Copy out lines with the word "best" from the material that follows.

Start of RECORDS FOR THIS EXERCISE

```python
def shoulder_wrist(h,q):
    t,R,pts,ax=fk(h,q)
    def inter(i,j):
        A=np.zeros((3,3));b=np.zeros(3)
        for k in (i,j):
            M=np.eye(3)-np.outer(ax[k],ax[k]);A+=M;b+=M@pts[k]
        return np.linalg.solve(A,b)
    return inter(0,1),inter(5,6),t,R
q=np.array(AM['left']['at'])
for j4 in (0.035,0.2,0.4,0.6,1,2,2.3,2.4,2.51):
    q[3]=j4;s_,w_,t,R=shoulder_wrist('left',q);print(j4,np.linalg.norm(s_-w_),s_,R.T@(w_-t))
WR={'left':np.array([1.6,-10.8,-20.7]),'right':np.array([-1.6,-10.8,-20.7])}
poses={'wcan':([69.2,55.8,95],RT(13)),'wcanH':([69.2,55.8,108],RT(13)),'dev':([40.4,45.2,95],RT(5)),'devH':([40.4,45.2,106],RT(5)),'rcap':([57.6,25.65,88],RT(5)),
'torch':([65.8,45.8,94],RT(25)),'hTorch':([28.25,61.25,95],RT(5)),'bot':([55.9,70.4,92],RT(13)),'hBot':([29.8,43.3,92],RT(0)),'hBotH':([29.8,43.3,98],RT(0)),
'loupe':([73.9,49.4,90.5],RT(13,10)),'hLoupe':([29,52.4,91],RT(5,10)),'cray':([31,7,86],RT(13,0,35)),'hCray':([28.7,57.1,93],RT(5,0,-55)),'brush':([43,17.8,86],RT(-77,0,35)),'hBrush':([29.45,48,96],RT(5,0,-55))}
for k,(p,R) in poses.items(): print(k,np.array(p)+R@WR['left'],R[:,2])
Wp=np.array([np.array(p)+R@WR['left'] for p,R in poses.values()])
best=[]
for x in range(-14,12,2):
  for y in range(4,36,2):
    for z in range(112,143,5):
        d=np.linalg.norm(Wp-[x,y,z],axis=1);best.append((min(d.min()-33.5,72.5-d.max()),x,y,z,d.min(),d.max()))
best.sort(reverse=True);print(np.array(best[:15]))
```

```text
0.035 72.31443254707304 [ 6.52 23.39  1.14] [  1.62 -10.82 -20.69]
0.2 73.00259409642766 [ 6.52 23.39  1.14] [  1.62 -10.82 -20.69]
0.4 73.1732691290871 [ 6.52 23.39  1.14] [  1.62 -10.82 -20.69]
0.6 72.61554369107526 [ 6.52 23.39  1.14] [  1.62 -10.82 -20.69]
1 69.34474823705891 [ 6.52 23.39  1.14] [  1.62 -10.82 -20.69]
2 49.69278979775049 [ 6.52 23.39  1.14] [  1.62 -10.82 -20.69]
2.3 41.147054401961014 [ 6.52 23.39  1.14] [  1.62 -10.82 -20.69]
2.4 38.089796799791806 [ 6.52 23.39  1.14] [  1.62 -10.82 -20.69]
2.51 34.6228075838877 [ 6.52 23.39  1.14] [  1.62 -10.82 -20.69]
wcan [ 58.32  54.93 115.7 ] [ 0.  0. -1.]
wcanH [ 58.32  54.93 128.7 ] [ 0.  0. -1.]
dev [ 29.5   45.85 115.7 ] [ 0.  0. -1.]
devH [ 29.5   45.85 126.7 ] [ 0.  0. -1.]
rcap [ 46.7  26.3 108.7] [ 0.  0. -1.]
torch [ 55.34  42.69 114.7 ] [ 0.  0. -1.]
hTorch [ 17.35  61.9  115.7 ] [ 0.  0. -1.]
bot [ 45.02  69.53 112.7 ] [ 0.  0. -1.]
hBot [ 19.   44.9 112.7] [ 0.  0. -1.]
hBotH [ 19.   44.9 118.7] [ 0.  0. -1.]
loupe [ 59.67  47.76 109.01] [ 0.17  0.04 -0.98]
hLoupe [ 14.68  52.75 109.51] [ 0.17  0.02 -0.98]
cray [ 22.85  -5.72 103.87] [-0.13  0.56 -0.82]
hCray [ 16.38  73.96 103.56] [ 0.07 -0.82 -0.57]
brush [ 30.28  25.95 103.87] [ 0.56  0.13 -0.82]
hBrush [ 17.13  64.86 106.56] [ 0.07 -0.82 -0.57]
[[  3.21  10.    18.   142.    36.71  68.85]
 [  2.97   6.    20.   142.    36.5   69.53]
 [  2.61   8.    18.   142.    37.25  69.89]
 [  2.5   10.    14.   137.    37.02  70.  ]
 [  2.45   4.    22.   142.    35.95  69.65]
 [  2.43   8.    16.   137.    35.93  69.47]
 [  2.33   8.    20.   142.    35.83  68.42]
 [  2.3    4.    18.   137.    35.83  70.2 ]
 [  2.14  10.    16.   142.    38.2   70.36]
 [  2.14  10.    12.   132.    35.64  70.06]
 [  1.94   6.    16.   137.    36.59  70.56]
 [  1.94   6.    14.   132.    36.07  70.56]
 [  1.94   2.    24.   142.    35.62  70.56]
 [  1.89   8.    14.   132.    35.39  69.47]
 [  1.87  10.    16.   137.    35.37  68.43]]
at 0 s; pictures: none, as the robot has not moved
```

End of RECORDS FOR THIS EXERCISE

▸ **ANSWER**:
best=[]
        d=np.linalg.norm(Wp-[x,y,z],axis=1);best.append((min(d.min()-33.5,72.5-d.max()),x,y,z,d.min(),d.max()))
best.sort(reverse=True);print(np.array(best[:15]))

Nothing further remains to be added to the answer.